To investigate how the decision to report United States Medical Licensing Examination (USMLE) Step 1 score as pass/fail will influence future otolaryngology residency application and match processes.

Study Design

Survey study.

Methods

An anonymous and voluntary survey approved by the Otolaryngology Program Directors Organization was administered to academic faculty members from April 24, 2020 through May 19, 2020.

Results

Two hundred fifty‐seven surveys were received from department chairs (17.5%), program directors (24.1%), associate program directors (12.5%), and department faculty (45.9%). USMLE Step 1 has been the most heavily weighted metric for offering interviews (44.0%), and it has correlated with residents' medical knowledge (77.0%) and in‐service performance (79.8%) but not with surgical skills (57.6%) or patient care (47.1%). In total, 68.1% disagreed with the decision to make USMLE Step 1 pass/fail.
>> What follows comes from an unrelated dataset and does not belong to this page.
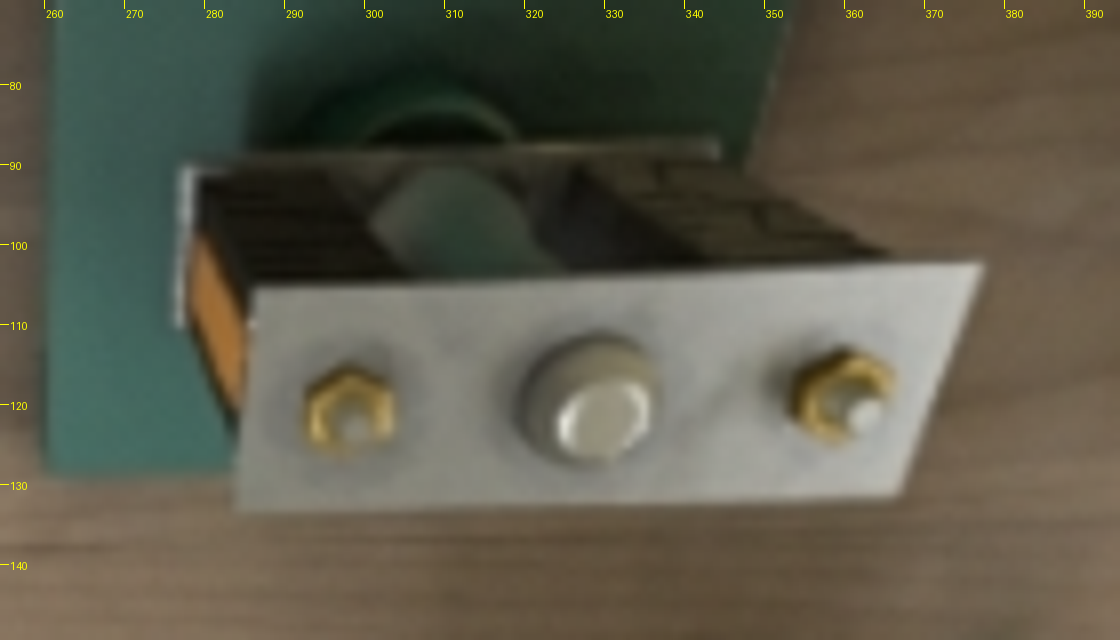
This change is anticipated to lead to an increase in significance of USMLE Step 2 CK (89.1%), core clerkship grades (80.9%), elective rotation at the respective institutions (65.7%), Alpha Omega Alpha and other awards (64.6%), and letters of recommendation (63.8%). The new scoring is also anticipated to especially benefit students from top‐ranked schools (70.8%), increase medical students' anxiety/uncertainty regarding obtaining interview invites (59.1%), and negatively affect internat ional (51.4%), doctor of osteopathic medicine (45.9%), and underrepresented students (36.9%). Indication that USMLE Step 2 CK will significantly increase in weight varied according to department position (P = .049), geographic region (P = .047), years of practice (P < .001), and residency program size (P = .002).

Conclusion

Most academic otolaryngologists disagreed with changing USMLE Step 1 scoring to pass/fail and believe that it will increase other objective/subjective metrics' weight and put certain student populations at a disadvantage.